楽園の炎
渋い顔で書状をたたみ、夕星は少し考えて、自分の懐にしまった。

「そうだな・・・・・・。セドナの言うとおり、これは父上にお見せしたほうがいい。重臣らの意見に合わせて、炎駒殿の意見も取り入れるべきだ。アルファルドの宰相の意見ということに加えて、朱夏の父親の意見だしな」

良いか? と言う夕星に、こくん、と朱夏は頷いた。

着々と、アリンダの逃げ道が塞がれていく。
結婚という晴れがましい事柄を控えているのに、アリンダのことがあるため、気分は晴れない。

ため息をつき、朱夏は回廊から見える庭に降り注ぐ雨を眺めた。

「そんな顔するな。あいつを何とかしない限り、ククルカンでの安息はないぜ。俺やお前だけじゃない。ナスルも、憂杏だってそうだ。大きく括れば、ククルカン中の女子が、そうなんだからな」

「そうですよ。今は、アリンダ様追い落としの、絶好の機会です。軍を指揮する能力に長けているとはいえ、代わりになる者は、いくらでもおります。そうそう戦もありませんし」

鼻息荒く同調するセドナの言葉に、周りのレダや近衛隊も深く頷く。

「季節と同じですわ。
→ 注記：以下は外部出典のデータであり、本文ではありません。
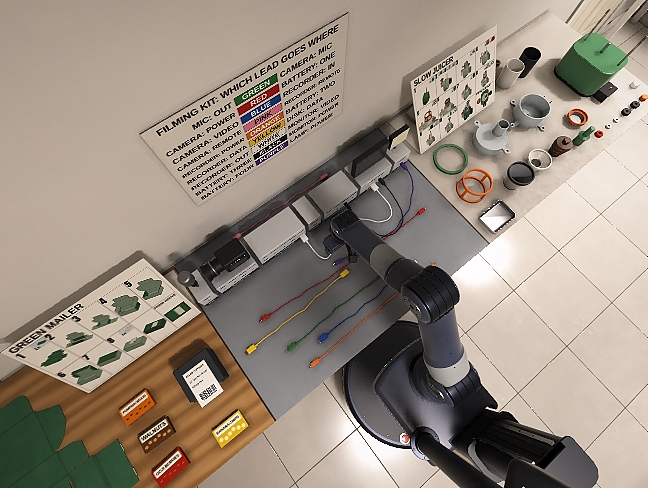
どんよりとした雨の季節の後には、それはそれは華やかな、ククルカンの大祭がやってきます。今年は、夕星様・朱夏姫様に、ナスル姫様・憂杏さんのご結婚と、おめでたいことが重なりますので、今から民は浮かれていますのに。この雨の季節と一緒に、鬱陶しい事柄も、片付けてしまいましょう」

ぽん、と肩を叩くレダに、そうね、と呟きながらも、やはり朱夏の心は、すっきりとは晴れないのだった。